Self-mutilation

People who deliberately cut themselves with razors, burn themselves with lit cigarettes or pick their skin until it bleeds have often been viewed as attention-seekers - people who simply want to make a statement or frighten others enough to get a rise out of them.

Sadly, self-mutilating behaviours such as these are not simply a cry for attention. People who repeatedly harm themselves on purpose are often using the only coping mechanism they can think of to deal with anxiety or emotional pain.

When life seems out of their control, those who practice self-mutilation are trying to find one thing they can control.

More than anything else, this behaviour is a coping mechanism.
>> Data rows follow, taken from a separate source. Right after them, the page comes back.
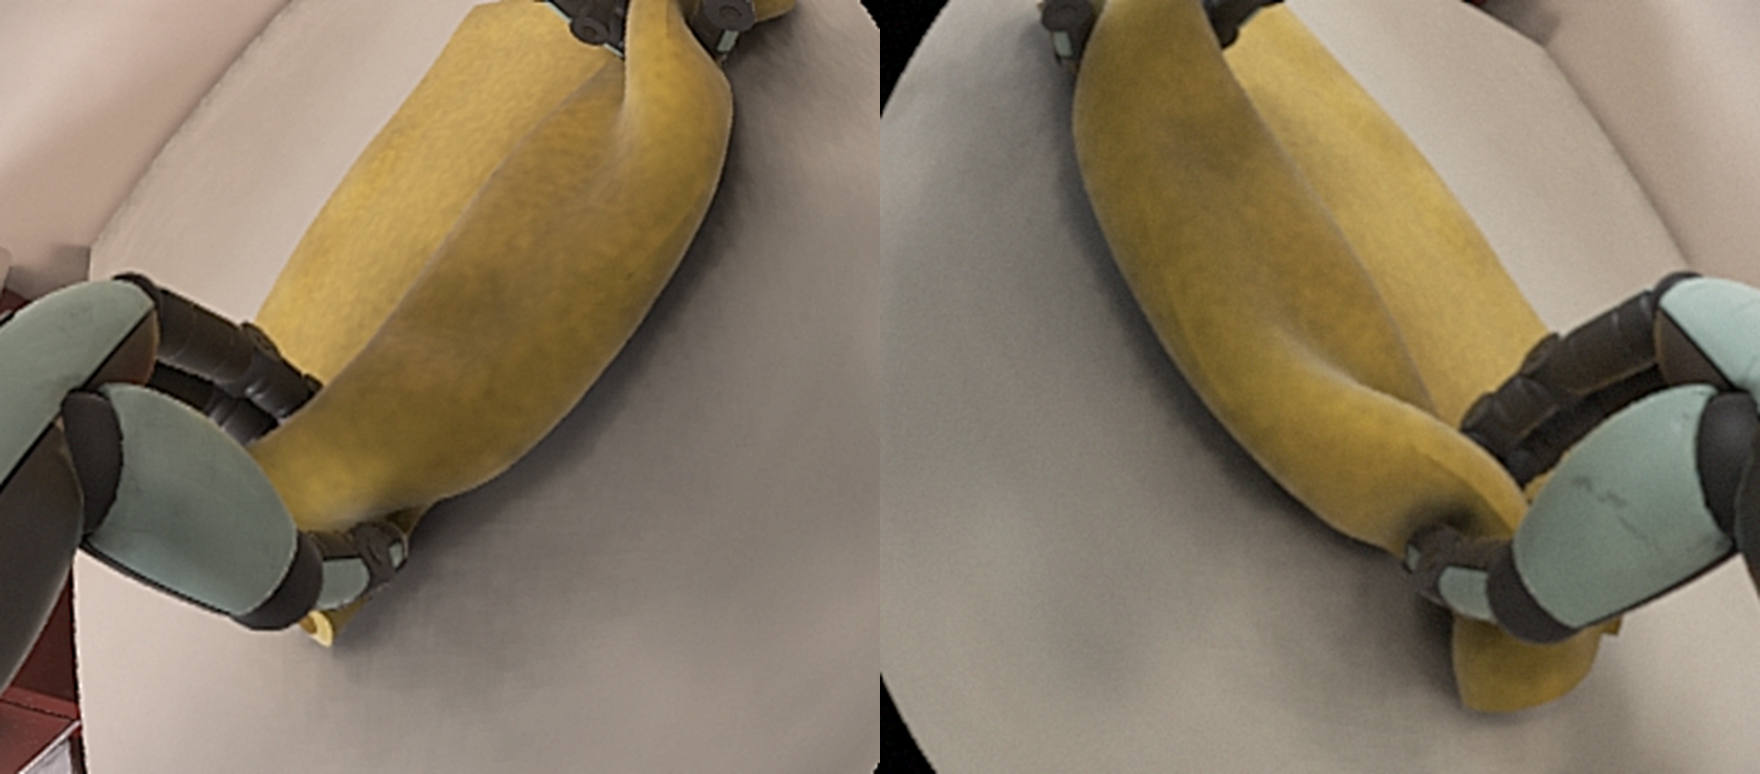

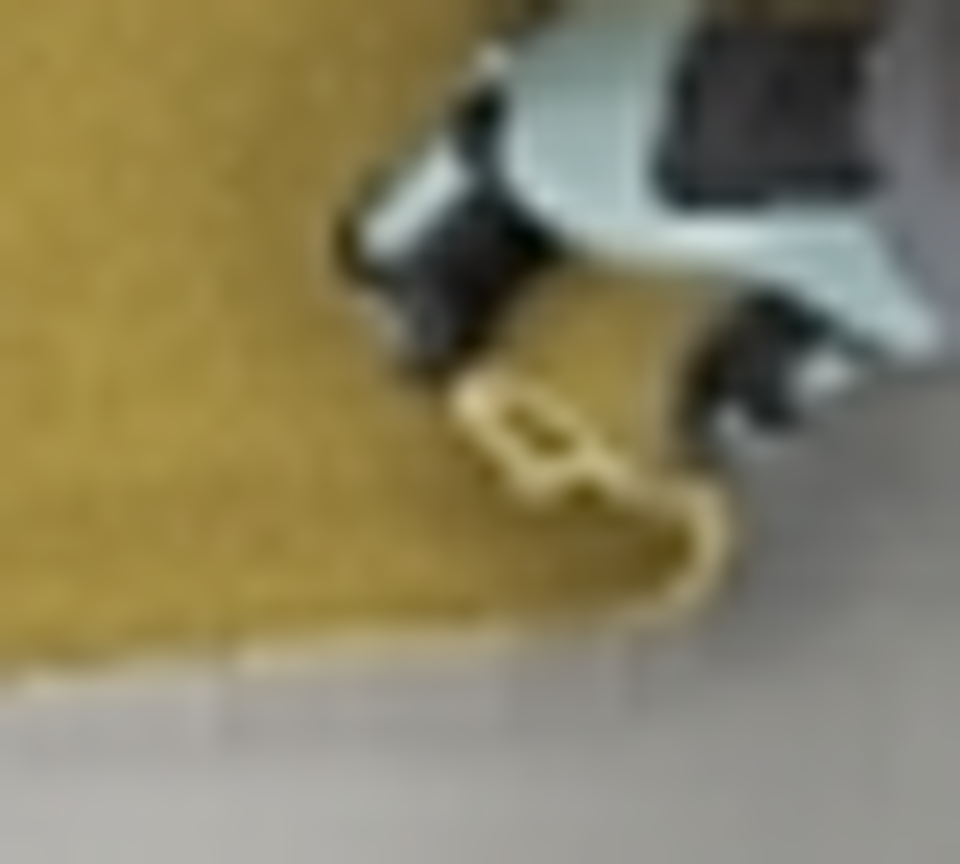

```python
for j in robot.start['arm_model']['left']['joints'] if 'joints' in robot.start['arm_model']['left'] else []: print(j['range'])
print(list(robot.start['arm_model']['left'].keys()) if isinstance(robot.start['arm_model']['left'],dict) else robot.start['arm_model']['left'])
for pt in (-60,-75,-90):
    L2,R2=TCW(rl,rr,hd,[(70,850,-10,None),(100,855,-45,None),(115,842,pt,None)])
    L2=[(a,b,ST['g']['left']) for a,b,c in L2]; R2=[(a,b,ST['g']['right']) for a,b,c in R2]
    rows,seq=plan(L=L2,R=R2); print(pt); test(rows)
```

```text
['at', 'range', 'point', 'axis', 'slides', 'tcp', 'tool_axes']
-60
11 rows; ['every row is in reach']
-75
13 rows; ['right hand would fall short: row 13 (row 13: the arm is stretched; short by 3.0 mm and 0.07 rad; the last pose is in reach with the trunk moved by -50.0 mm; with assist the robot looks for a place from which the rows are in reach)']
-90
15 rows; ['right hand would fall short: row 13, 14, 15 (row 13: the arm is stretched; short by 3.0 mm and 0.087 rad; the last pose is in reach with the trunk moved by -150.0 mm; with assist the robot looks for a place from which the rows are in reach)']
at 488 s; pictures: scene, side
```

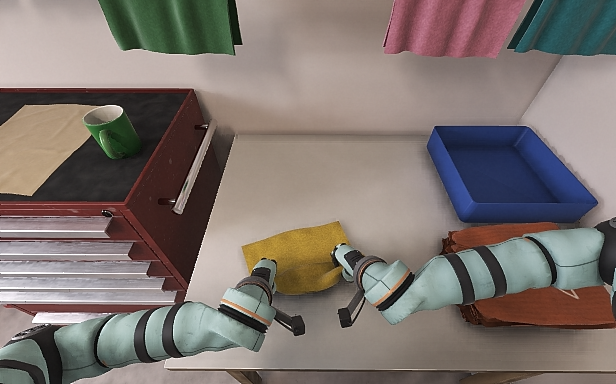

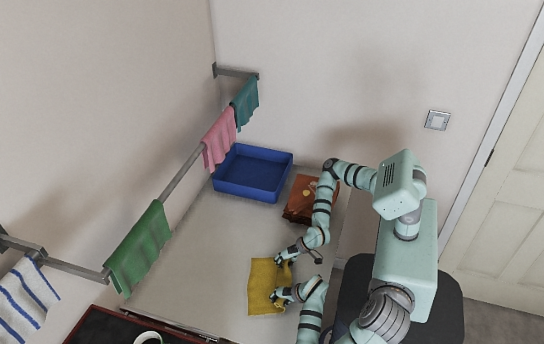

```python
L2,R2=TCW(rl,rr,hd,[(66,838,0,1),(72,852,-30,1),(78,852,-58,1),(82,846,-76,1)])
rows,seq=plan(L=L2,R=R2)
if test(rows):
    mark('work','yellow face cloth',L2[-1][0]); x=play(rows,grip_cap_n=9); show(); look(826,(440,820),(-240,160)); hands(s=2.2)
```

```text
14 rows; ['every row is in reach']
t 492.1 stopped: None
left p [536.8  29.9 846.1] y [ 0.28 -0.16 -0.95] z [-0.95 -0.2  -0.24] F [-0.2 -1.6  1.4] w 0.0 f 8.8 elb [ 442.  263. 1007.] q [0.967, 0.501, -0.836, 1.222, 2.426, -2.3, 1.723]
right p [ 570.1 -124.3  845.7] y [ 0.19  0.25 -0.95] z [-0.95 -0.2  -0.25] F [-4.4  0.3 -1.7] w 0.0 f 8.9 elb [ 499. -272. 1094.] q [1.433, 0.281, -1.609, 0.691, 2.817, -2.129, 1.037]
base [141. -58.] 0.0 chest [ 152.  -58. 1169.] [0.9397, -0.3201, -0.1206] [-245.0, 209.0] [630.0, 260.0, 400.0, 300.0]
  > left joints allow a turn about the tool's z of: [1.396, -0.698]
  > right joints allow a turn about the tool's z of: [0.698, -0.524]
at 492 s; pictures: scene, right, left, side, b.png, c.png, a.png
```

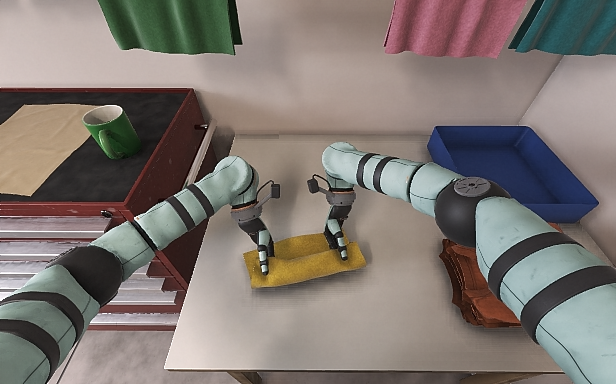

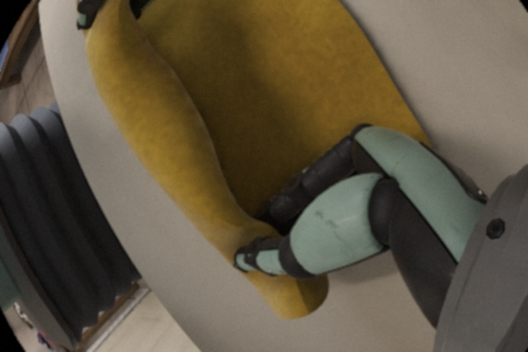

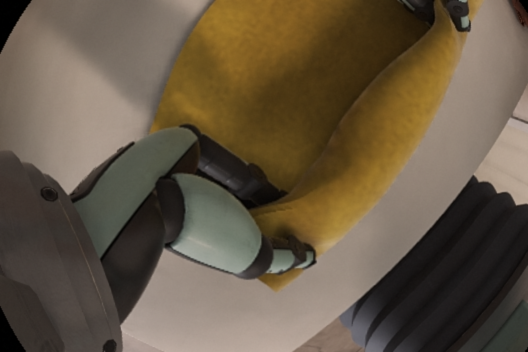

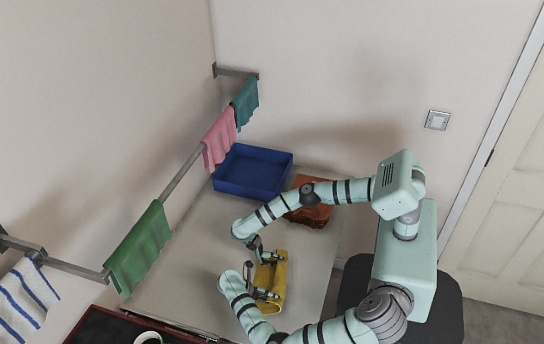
When they cut, burn or pick themselves, they feel a release of built up negative feelings such as anger, hurt or frustration.

Part of this can be a psychological feeling that they are 'bleeding out' their problems, but physiologically, endorphins are released when we are injured that are designed to help us out of danger - and this can create a feeling like relief. Most who practice self-mutilation are not suicidal.

Cutting, burning and other similar behaviours are probably more common than you think. Self-mutilation is more common among females than males and usually begins in early adolescence. Most often, those who are doing this go out of their way to hide it. They wear clothing that covers wounds and they may refuse to wear bathing suits or change for gym class when people might see them.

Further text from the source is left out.